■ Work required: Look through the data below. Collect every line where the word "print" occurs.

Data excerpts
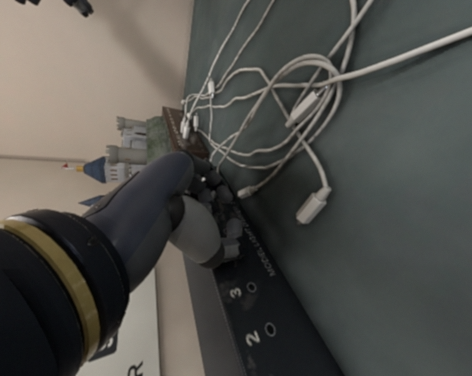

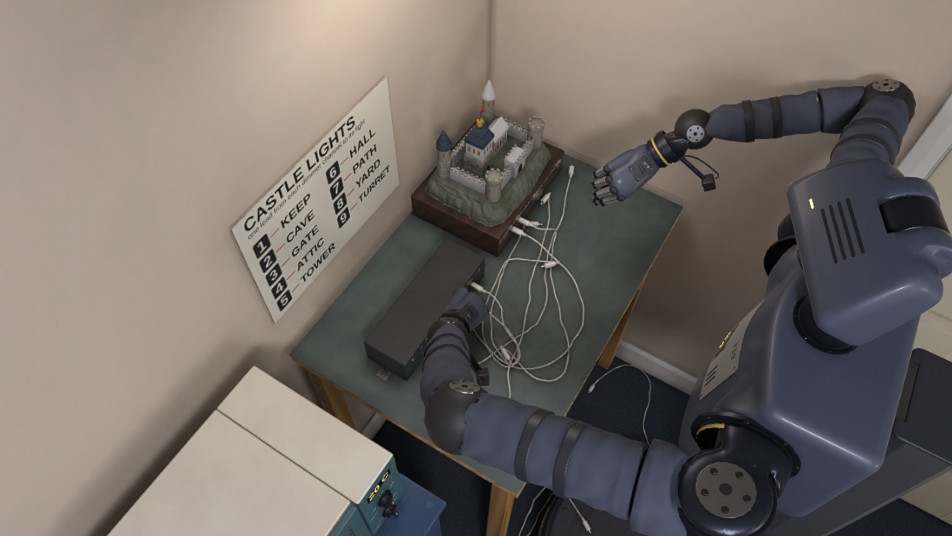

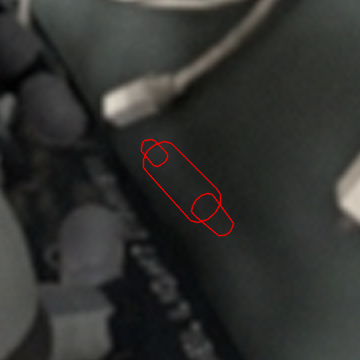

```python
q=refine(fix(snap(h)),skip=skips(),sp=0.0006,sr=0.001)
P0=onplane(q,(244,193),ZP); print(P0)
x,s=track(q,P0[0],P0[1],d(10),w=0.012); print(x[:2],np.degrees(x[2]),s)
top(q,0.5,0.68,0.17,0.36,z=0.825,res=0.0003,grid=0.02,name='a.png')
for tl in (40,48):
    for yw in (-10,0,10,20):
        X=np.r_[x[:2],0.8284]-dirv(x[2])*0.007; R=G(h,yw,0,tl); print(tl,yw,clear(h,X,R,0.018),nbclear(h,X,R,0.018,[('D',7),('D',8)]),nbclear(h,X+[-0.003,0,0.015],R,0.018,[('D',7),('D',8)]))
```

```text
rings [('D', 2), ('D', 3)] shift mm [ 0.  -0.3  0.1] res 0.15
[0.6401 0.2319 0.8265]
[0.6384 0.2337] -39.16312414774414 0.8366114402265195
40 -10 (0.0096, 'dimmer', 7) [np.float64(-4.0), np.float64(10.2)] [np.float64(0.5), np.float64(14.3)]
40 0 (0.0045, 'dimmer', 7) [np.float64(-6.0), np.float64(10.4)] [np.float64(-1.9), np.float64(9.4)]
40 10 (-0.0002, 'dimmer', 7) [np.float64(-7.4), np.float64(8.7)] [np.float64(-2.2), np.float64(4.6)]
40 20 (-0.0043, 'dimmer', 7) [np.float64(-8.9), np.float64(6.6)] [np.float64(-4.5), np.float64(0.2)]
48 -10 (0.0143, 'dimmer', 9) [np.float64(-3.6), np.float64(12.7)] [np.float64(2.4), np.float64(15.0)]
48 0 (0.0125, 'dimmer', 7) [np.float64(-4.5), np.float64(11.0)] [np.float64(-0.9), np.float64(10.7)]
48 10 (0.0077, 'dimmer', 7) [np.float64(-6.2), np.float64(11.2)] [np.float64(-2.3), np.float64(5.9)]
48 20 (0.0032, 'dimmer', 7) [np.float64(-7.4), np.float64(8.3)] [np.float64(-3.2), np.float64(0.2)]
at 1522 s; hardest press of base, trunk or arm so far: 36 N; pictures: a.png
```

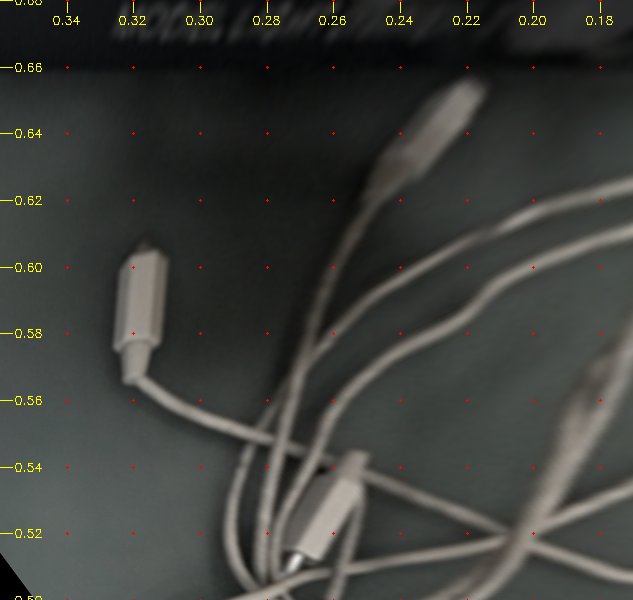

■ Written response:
P0=onplane(q,(244,193),ZP); print(P0)
x,s=track(q,P0[0],P0[1],d(10),w=0.012); print(x[:2],np.degrees(x[2]),s)
        X=np.r_[x[:2],0.8284]-dirv(x[2])*0.007; R=G(h,yw,0,tl); print(tl,yw,clear(h,X,R,0.018),nbclear(h,X,R,0.018,[('D',7),('D',8)]),nbclear(h,X+[-0.003,0,0.015],R,0.018,[('D',7),('D',8)]))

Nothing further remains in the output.